Varlıkları niteleyen kelimelere sıfat denir. Arapça’da sıfatın asıl adı na’t ( النَّعَتُ )dır. Sıfatın nitelediği isme de men’ut ( المَنْعُوتُ ) denir. Bir ismi doğrudan niteleyen sıfata hakiki sıfat, dolaylı olarak niteleyen sıfata da sebebi sıfat denir.

Sıfat ile mevsuftan oluşan tamlamaya sıfat tamlaması denir. Sıfat tek kelime (isim), cümle ve şibh-i cümle olabilir. Ve sıfat birden fazla gelebilir.

Sıfat iki kısma ayrılır:

1. Hakiki sıfat

2. Sebebi sıfat

HAKİKİ SIFAT 

1. Müfred olan sıfatlar

2. Cümle olan sıfatlar olmak üzere ikiye ayrılır.

1. MÜFRED OLAN SIFATLAR

Müfred olan sıfatlar genellikle ism-i fail, ism-i mef’ûl, mübalağalı ism-i fail, sıfat-ı müşebbehe, ism-i tafdil, masdar, ism-i mensub ve sayı isimleri şeklinde gelir.

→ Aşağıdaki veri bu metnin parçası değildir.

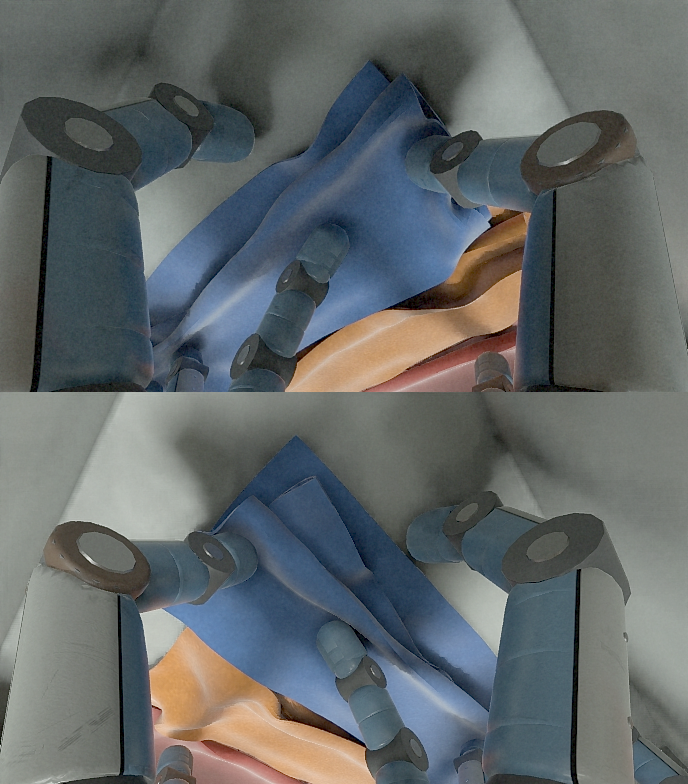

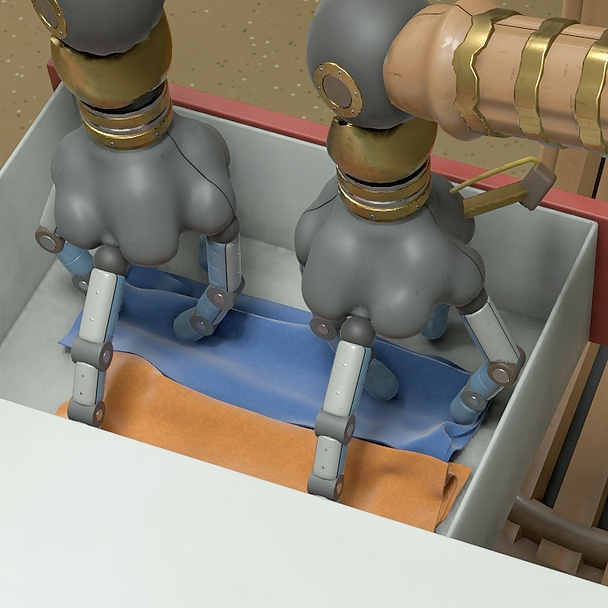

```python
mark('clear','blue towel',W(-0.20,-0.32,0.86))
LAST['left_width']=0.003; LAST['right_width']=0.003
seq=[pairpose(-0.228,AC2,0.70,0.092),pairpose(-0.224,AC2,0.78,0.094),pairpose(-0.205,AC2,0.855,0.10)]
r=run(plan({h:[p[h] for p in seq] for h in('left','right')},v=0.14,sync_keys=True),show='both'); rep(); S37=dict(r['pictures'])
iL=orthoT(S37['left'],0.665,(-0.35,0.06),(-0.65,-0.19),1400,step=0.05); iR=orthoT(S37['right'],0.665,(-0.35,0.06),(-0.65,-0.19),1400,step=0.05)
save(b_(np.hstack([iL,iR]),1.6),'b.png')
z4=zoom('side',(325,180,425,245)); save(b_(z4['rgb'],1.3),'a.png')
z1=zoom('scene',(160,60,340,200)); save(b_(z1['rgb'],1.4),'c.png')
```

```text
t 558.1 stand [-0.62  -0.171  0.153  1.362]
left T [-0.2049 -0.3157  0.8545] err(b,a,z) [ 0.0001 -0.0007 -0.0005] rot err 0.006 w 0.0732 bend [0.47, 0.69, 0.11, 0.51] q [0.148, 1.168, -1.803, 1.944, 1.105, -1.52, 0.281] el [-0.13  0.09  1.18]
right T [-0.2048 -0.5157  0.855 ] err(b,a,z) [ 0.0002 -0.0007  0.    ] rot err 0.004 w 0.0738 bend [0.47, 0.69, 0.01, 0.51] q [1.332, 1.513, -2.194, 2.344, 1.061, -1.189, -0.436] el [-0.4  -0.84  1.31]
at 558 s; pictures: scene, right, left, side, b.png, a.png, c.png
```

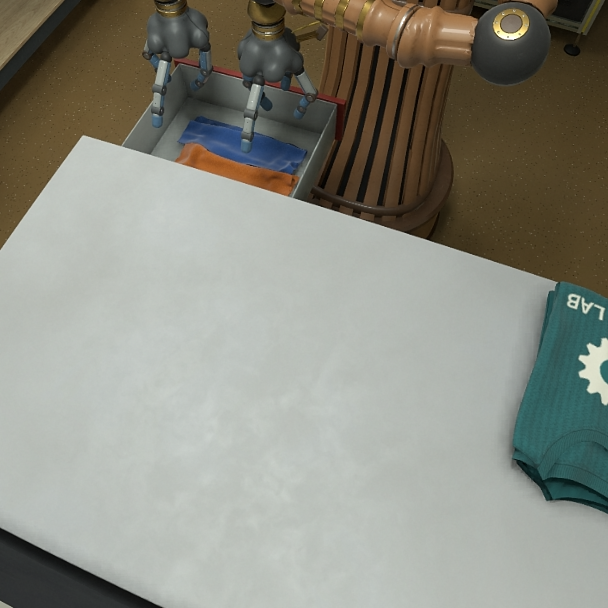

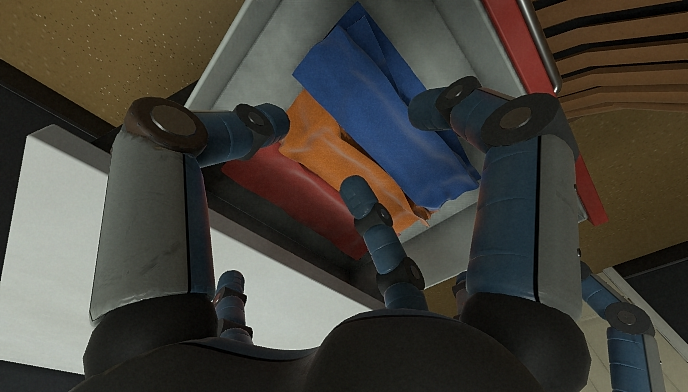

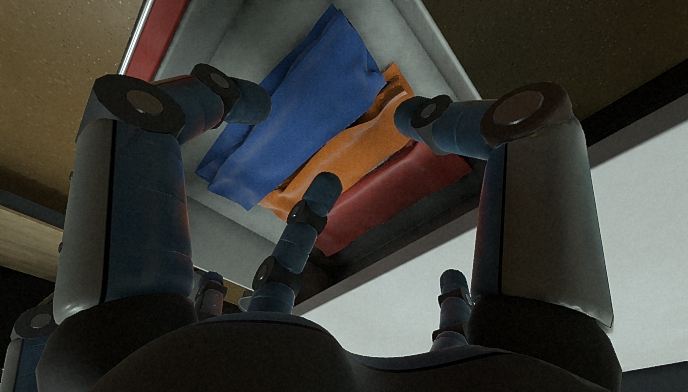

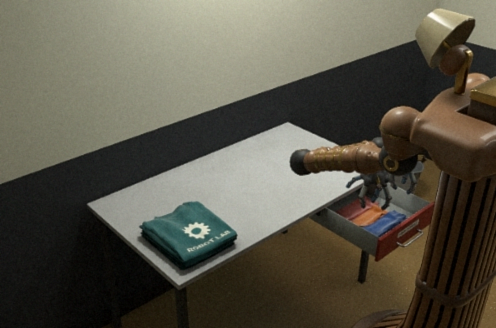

Sıfat mevsûfuna: cinsiyet, adet, marifelik - nekrelik ve îrab bakımından uyar.

Not: Gayri akil (akılsız çoğullar) mevsûf olarak geldiğinde sıfatını müfred müennes olarak da alır.

2. CÜMLE OLAN SIFATLAR: Üçe ayrılır: 1- İsim cümlesi olan sıfatlar, 2- Fiil cümlesi olan sıfatlar, 3- Şibh-i cümle olan sıfatlar. (Arapça Dilbilgisi Ayetlerle Nahiv Bilgisi)

 

ثُمَّ جَعَلْنَاهُ نُطْفَةً ف۪ي قَرَارٍ مَك۪ينٍۖ

 

Terahi ifade eden  ثُمَّ  atıf harfiyle makabline atfedilen  ثُمَّ جَعَلْنَاهُ نُطْفَةً  cümlesi müspet mazi fiil sıygasında faide-i haber ibtidaî kelamdır.

ثُمَّ  kelimesi hükümde ortaklık, tertip ve mühlet gibi üç hususu kendinde toplayan bir harftir. Zaman itibariyle sonralık ifade eder; fiil aralığında belli bir zamanın geçtiğini bildirir.

Mazi fiil sebata, temekkün ve istikrara işaret eder. (Halidî, Vakafât, S.107)

جَعَلْنَاهُ  fiilinin azamet zamirine isnad edilmiş olması, tazim ifade eder.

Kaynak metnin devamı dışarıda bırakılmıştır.